The Buddha is credited with coming up with what’s known as “The Four Noble Truths,” which purport to cultivate a deep sense of well-being and contentment that is not dependent on external circumstances. Would you like to cultivate a deep sense of well-being and contentment that is not dependent on external circumstances? You do? Well then, grab a pen. They are:
- Dukkha: the truth of suffering or unsatisfactoriness
- Samudaya: the truth of the origin or cause of suffering, which is craving or attachment
- Nirodha: the truth of the cessation of suffering, which can be attained by letting go of craving and attachment
- Magga: the truth of the path leading to the cessation of suffering, which is the Eightfold Path
At the risk of oversimplifying ancient wisdom, the gist is: stop wanting stuff. Pretty much all suffering can be traced back to wanting something to end, never end, get bigger, or get smaller. Cancer, love, babies, divorce, bank accounts, careers, parents… we all desperately want them to do something. If the good and bad moments of life never cease (and they don’t), the only thing we can really control is how much “want” we attach to them.
It’s the first Noble Truth I’ll use to make my case for meditation. A common translation of truth #1 is “life is suffering,” which is a little overly dramatic, but we’ll chalk it up to a language difference. While English typically aligns suffering with emotional or physical torture, The Buddha was more going for constant annoyance or inconvenience. It sounds like somebody being crucified when it’s more like asking for honey mustard but getting ranch instead.

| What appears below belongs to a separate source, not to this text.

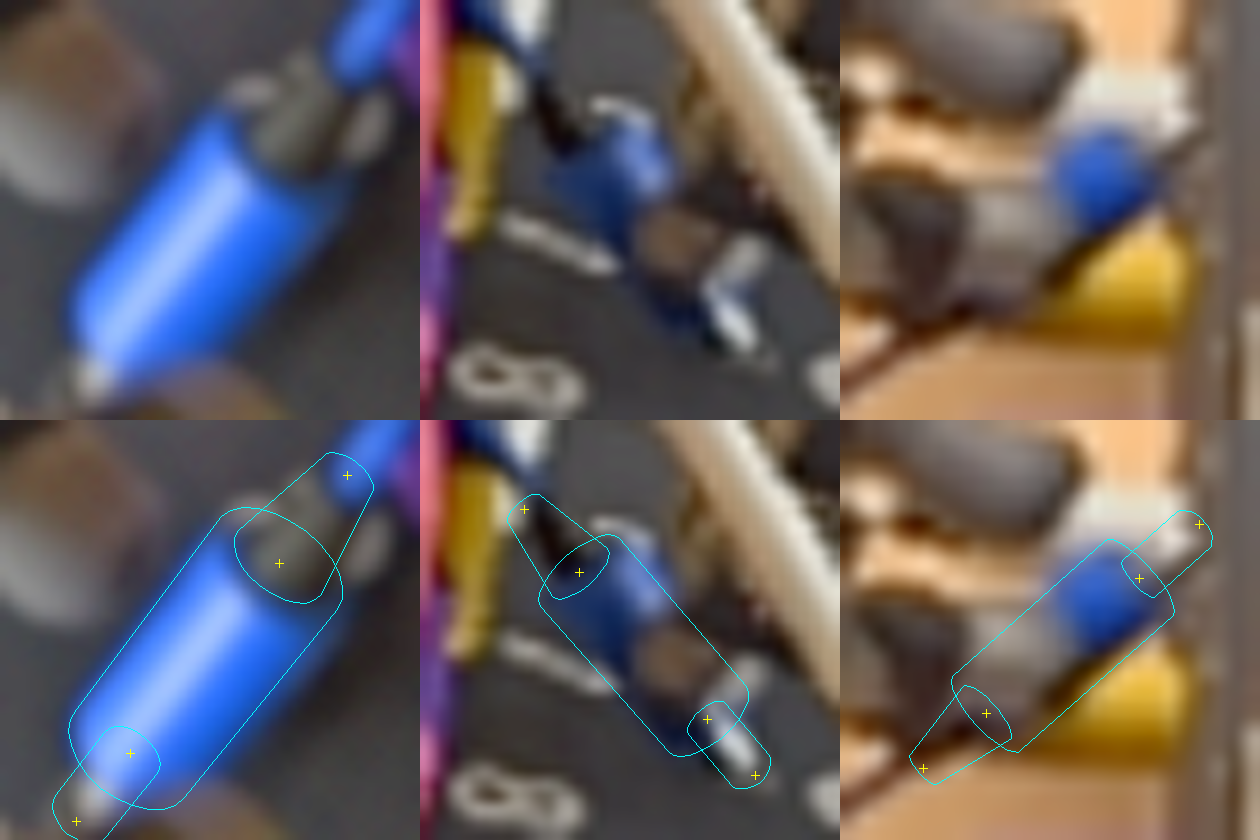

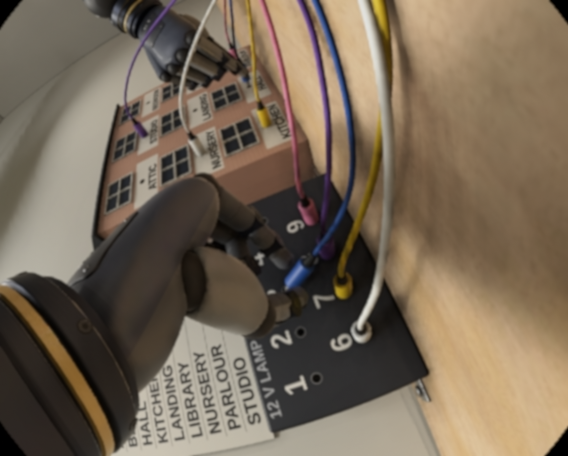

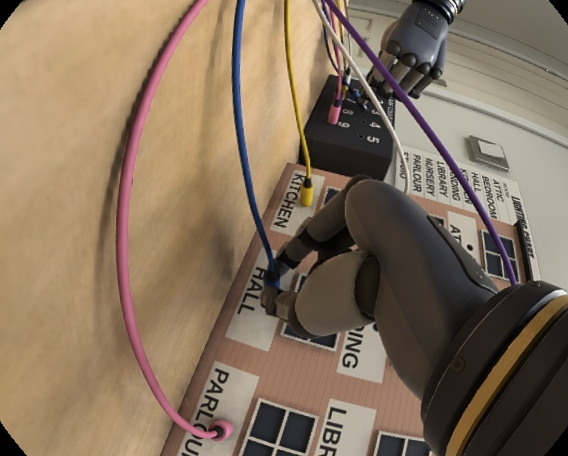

You know how you can spend years with a goal in mind, and you’re sure that attaining that goal will surely change your horizon and make everything amazing? And then you get it, and everything is bliss for about a day, and then it all goes back to shit? Well there ya go. Life is suffering. Don’t worry, you’re not broken. If anything that pit of disappointment you feel in your soul is proof that you’re operating 100% as intended. It’s an inherent aspect of the human condition, and it arises due to the impermanent nature of existence. All things, including ourselves, are subject to change, decay, and death. We may experience temporary pleasure or happiness, but some form of pain, disappointment, or dissatisfaction inevitably follows it. Don’t shoot the messenger; blame the laughing, chubby guy in your garden.
One noble obnoxious truth
It’s gonna get bad. I wish it weren’t so, and maybe I’m wrong, and you can rub my nose in it (please do!), but given the history of, well, history, I’ve got a pretty good chance of being right on this one.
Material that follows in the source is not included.